Let $G$ be a group. Put $D_0=G$ and, for $i\geq 1$, put $D_i=[D_{i-1}, D_{i-1}]$ (the commutator subgroup). Show that if there exists $r\geq 0$ such that $D_r={1}$ then $G$ is solvable.
I know that given such a $D_r$ I need to construct a finite series of subgroups each normal in the next. I assume this will look like $$D_0 \unlhd D_1 \unlhd \dots \unlhd D_r \unlhd G $$
And I know that each quotient $D_{i+1}/D_i$ will be abelian, but how will I know that each of the subgroups is normal in the next?
Thanks!
You want to show $[G,G]$ is always normal in $G$. This subgroup is generated by commutators, so it suffices you show that conjugating a commutator gives a product of commutators.
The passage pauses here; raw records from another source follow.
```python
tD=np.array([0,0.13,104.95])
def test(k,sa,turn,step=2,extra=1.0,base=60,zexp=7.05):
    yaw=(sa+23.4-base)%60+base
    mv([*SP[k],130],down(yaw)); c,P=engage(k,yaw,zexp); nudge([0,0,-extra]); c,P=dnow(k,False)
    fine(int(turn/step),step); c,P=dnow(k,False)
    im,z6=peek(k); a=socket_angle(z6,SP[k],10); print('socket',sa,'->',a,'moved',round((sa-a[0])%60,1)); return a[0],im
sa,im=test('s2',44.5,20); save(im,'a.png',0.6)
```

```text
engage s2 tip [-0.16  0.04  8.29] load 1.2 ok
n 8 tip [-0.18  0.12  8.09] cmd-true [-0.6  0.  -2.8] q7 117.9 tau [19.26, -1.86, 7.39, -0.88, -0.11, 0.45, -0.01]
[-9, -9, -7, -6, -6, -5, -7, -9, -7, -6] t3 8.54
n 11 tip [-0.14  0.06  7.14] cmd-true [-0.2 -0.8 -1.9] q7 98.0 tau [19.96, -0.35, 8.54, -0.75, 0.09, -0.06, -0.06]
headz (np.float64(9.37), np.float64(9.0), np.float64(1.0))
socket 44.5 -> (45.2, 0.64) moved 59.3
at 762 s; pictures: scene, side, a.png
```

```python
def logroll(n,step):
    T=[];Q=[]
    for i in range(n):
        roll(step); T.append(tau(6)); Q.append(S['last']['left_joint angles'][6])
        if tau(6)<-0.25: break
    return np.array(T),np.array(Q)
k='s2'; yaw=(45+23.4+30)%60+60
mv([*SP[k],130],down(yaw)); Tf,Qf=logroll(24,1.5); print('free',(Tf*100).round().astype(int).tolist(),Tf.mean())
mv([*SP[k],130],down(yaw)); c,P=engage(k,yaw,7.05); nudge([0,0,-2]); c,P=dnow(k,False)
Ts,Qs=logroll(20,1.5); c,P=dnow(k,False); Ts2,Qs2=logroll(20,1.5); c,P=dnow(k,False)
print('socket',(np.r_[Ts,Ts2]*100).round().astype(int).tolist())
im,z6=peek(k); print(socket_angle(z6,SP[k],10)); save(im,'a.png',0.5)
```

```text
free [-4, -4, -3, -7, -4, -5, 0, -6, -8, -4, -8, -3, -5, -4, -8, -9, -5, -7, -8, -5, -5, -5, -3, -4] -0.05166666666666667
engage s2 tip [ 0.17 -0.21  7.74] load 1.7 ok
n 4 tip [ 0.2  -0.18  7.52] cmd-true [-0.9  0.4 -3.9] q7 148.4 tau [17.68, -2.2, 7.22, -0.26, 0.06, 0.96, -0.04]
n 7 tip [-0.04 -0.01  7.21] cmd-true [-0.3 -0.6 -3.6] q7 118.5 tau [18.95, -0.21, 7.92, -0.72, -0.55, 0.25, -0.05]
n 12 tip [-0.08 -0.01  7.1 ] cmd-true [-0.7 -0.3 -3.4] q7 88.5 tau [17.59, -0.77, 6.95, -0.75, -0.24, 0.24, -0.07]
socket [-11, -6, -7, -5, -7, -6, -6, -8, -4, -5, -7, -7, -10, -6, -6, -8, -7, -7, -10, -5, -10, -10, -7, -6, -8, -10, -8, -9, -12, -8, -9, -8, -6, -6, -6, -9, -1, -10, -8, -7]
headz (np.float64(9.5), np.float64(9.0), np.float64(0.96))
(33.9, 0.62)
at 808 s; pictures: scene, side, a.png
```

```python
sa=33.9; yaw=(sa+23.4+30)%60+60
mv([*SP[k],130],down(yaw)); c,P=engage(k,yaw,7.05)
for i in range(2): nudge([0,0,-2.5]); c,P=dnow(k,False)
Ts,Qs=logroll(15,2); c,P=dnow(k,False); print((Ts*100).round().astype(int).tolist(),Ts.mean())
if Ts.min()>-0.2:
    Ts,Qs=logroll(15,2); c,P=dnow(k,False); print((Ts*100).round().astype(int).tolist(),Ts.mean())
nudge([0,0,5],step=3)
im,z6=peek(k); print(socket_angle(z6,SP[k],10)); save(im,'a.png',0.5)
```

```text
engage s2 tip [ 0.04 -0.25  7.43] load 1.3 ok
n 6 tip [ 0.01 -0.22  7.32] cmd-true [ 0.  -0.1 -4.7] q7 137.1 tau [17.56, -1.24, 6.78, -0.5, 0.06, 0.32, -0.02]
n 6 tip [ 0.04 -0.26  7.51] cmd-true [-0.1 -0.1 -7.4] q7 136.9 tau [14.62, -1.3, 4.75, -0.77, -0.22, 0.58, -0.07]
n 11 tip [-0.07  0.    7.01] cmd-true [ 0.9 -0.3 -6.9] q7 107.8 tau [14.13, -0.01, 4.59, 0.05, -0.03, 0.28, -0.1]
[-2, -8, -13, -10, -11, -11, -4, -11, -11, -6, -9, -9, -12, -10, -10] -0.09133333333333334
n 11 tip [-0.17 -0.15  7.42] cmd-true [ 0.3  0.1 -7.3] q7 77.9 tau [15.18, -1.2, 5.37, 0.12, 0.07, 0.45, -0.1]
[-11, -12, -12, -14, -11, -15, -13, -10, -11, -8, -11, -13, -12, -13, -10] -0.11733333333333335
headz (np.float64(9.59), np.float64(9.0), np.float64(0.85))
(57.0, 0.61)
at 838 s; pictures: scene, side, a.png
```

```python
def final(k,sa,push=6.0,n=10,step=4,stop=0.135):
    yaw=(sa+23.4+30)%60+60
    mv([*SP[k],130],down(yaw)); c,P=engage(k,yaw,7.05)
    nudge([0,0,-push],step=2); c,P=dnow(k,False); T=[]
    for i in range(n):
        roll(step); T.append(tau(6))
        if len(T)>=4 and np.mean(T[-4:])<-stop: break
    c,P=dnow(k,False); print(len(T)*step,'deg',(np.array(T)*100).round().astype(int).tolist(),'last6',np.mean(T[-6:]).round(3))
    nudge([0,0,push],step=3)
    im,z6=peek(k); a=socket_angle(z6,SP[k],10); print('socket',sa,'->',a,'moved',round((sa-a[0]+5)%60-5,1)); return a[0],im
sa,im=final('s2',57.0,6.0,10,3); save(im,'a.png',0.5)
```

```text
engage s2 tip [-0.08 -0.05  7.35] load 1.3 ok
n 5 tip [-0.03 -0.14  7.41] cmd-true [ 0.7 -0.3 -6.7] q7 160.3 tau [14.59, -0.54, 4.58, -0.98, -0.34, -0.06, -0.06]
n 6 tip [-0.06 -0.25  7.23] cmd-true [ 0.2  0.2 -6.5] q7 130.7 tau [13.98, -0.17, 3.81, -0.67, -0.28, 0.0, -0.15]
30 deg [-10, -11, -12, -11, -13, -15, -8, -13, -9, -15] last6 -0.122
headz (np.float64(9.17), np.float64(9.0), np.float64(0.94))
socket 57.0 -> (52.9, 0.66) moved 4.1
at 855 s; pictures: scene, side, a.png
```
Now,
$$caba^{-1}b^{-1}c^{-1} = (caba^{-1} c^{-1}b^{-1})(bcb^{-1}c^{-1})$$
is a product of commutators, that is
$$c[a,b]c^{-1} = [ca,b][b,c]$$
Alternatively, note that
$$caba^{-1}b^{-1}c^{-1}= (cac^{-1})(cbc^{-1})(ca^{-1}c^{-1})(cb^{-1}c^{-1})$$
that is, $$c[a,b]c^{-1} = [cac^{-1},cbc^{-1}]$$
and more generally, as noted in the comments,
$$\phi[a,b] = [\phi(a),\phi(b)]$$ for any morphism of groups $\phi$. This states the commutator subgroup is more than normal, it is completely characteristic, that is, stable under any group endomorphism.